Critical Mass: Wenn Dutzende Radfahrer als ein Fahrzeug gelten

Monatlich treffen sich zahlreiche Radfahrer zur gemeinsamen Fahrt durch die Stadt — als „Critical Mass“.

Critical Mass: Wenn Dutzende Radfahrer als ein Fahrzeug gelten
Foto: Gerhard Bartsch

Wuppertal. Da staunen Autofahrer und Fußgänger nicht schlecht, als eine fröhliche Horde Radfahrer laut klingelnd an ihnen vorbeizieht: Unzählige Menschen auf Rennrädern, Mountainbikes, Tandems, Liegerädern und Pedelecs. Unter ihnen Michael (47), Cellospieler auf dem Weg zur Orchesterprobe. „Ich habe mein Auto vor zwei Jahren abgeschafft. Seitdem mache ich fast alles mit dem Rad“, erzählt er. Immerhin fahre er elektrisch verstärkt. „Ohne Cello auch bergab, mit Cello werde ich einfach zu schnell“, sagt er und lacht.

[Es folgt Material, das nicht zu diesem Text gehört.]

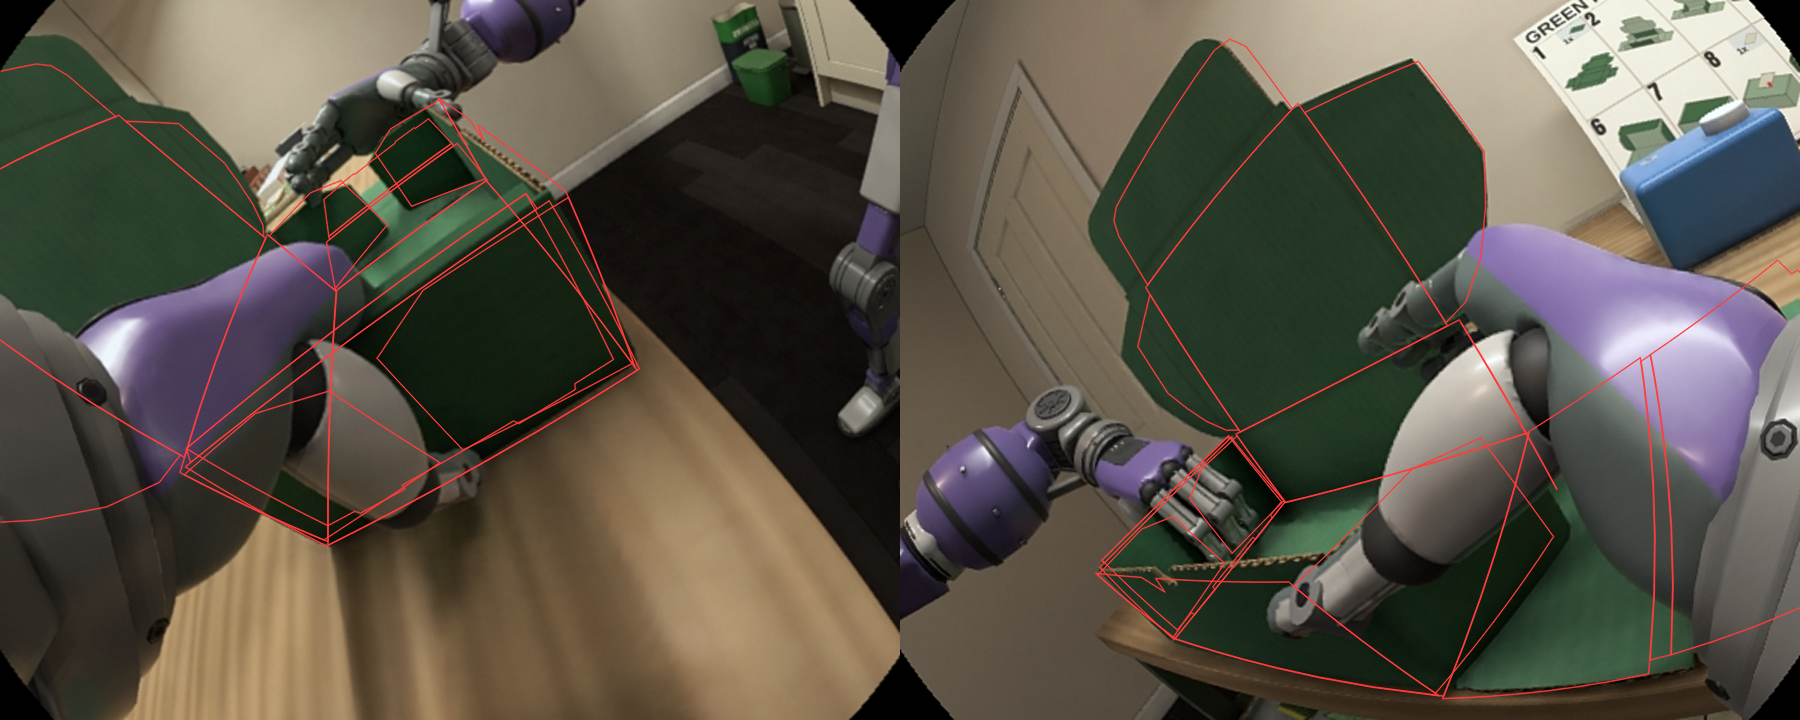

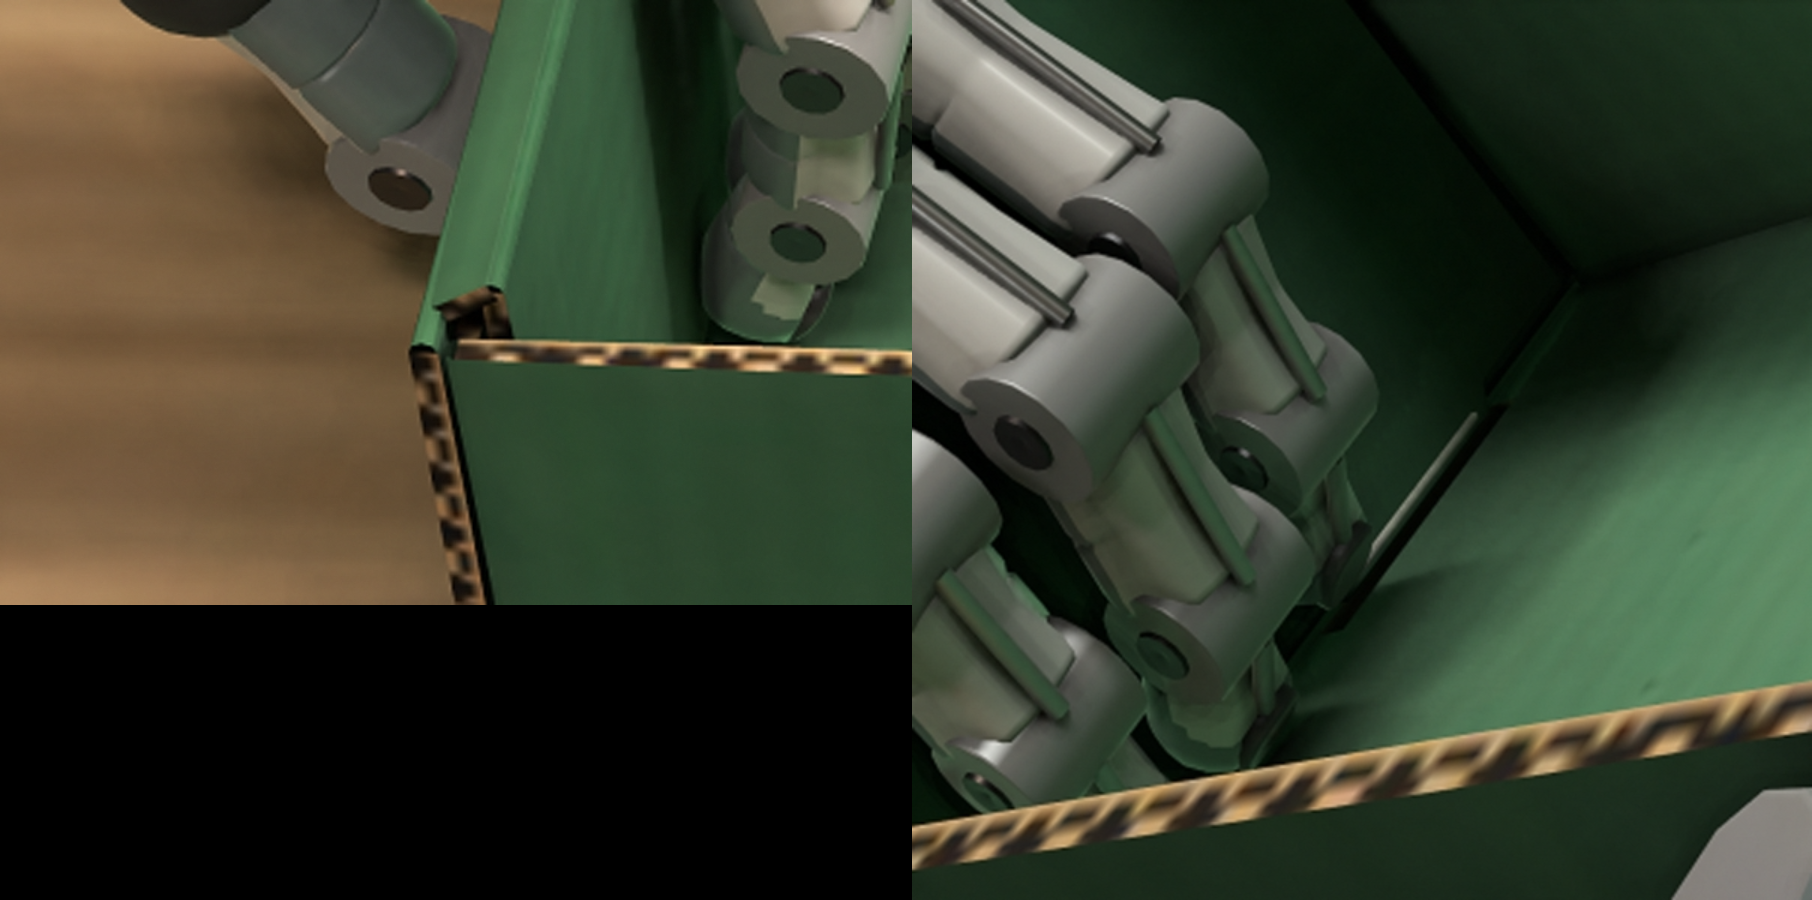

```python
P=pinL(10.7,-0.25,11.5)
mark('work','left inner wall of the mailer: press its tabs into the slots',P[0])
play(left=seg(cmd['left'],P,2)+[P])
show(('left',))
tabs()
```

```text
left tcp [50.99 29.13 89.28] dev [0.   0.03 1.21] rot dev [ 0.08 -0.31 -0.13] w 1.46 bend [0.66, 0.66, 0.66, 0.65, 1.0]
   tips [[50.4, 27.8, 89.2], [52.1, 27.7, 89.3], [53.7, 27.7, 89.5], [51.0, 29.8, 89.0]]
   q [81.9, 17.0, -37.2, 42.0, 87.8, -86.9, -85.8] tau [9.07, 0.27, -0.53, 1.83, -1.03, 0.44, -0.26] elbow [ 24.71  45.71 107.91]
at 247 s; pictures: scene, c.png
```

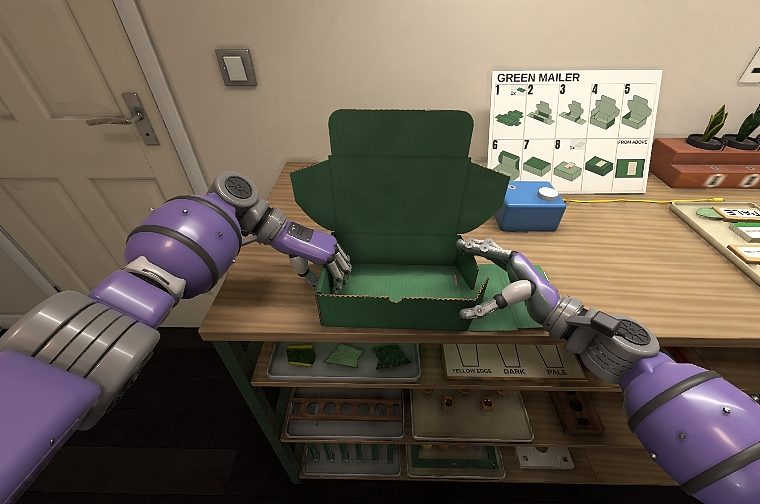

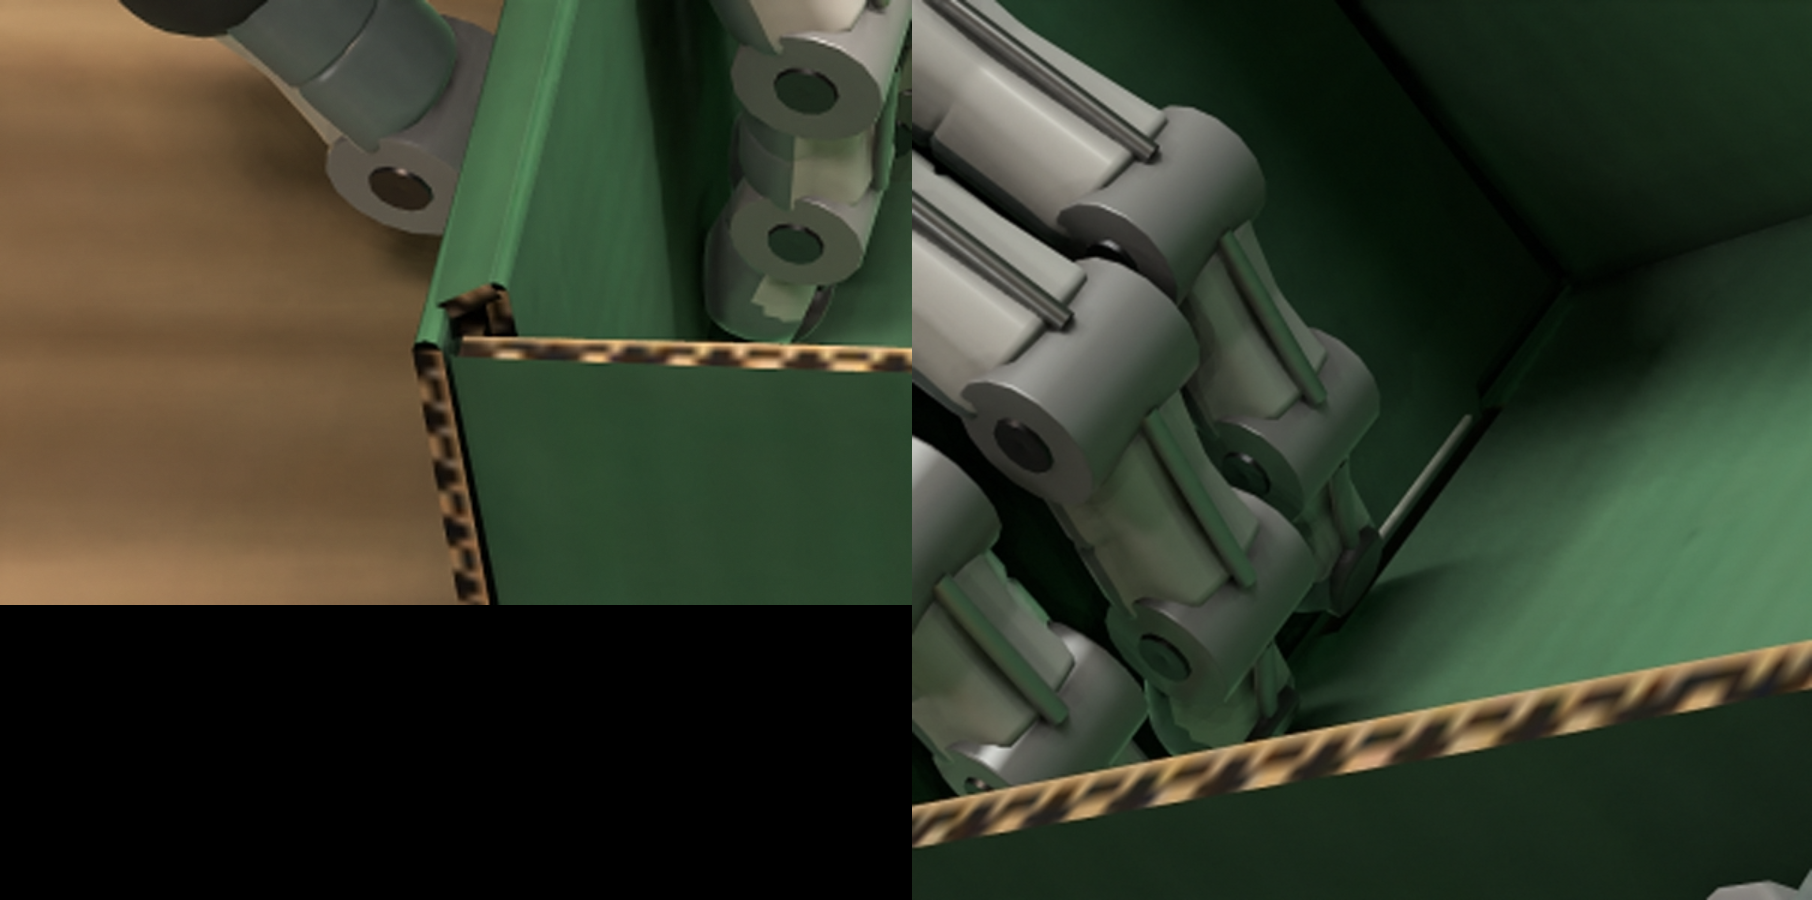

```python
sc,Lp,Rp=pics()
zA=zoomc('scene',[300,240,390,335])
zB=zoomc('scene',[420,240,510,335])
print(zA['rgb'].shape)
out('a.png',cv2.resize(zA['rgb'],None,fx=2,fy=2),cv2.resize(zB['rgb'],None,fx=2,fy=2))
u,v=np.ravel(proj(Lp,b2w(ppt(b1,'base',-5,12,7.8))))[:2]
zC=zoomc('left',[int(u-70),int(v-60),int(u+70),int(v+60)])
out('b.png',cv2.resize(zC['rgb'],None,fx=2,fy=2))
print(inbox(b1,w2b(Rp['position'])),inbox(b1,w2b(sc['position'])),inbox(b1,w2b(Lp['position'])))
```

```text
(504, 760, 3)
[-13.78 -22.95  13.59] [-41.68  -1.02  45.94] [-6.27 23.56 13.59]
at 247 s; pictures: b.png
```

Radfahren in Wuppertal? Nicht jeder kann sich vorstellen, dass dies fernab von Nordbahn- oder Sambatrasse Spaß macht. Noch absurder die Vorstellung, den Drahtesel als Verkehrsmittel zu nutzten. Einzeln werden Fahrräder im Straßenverkehr kaum wahrgenommen, einmal im Monat aber trifft sich die „Kritische Masse“ an der Kluse zu einer gemeinsamen Fahrt durch die Stadt - und erregt Aufmerksamkeit.

Das ist das Ziel der Aktion: auf Radfahrer als Verkehrsteilnehmer aufmerksam machen. Die Bewegung „Critical Mass“ (CM) begann in den USA. In Berlin radelte man erstmals 1997 gemeinsam durch die Stadt. Die erste unter CM firmierende Aktion fand 1992 in San Francisco statt.

Zur Critical-Mass-Aktion kommen sogar Düsseldorfer ins Tal. Zum Beispiel Jakob. Mit einem handelsüblichen Verstärker, aus dem das Lied „Happy Birthday“ schallt, auf dem Gepäckträger, fährt er an der Kluse vor. „Heute gibt es die Aktion seit zwei Jahren“, sagt der 18-Jährige.

Bevor es im Verband losgeht, ist Durchzählen angesagt, und das ist meist ein Grund zur Freude. Dass die „kritische Masse“ von 15 Teilnehmern erreicht ist, ist nicht zu übersehen, aber fällt der bisherige Rekord von 77 Teilnehmern an diesem Tag? Ja: Zum zweiten Geburtstag der kritischen Masse sind 126 Radler gekommen. Jubel brandet auf, dann geht es los. „Die Wuppertaler sind immer zwei bis drei Stunden unterwegs“, sagt Jakob. In Düsseldorf gebe es die CM noch nicht so lange.

Vielleicht ist das Tal ja doch eine heimliche Fahrradhauptstadt. Auf jeden Fall sind alle 126 Radler mit Enthusiasmus dabei. Die Geschwindigkeit ist nicht zu hoch, im Durchschnitt 15 Kilometer pro Stunde. Da wird getöttert und gescherzt. Wenn eine Ampel auf Rot springt, dürfen alle Radler die Kreuzung noch überqueren, denn der Verband gilt als ein Fahrzeug. Einige erfahrene Mitradler stellen sich vorsichtshalber in die Seitenstraßen, damit auch wirklich jeder Autofahrer Bescheid weiß und es nicht zu Unfällen kommt.

Kreuz und quer geht es durch die Stadt, bergauf, bergab. Einen Plan gibt es nicht, auch keinen Organisator. Das ist der Grundgedanke der Bewegung: Critical-Mass-Aktionen entstehen, wenn eine Person Ort und Zeitpunkt festlegt und via Internet, Plakat oder Mundpropaganda zu einer gemeinsamen Fahrt aufruft. Wenn sich darauf genügend Menschen einfinden, findet die CM statt. In Wuppertal am Freitag, 6. Juni.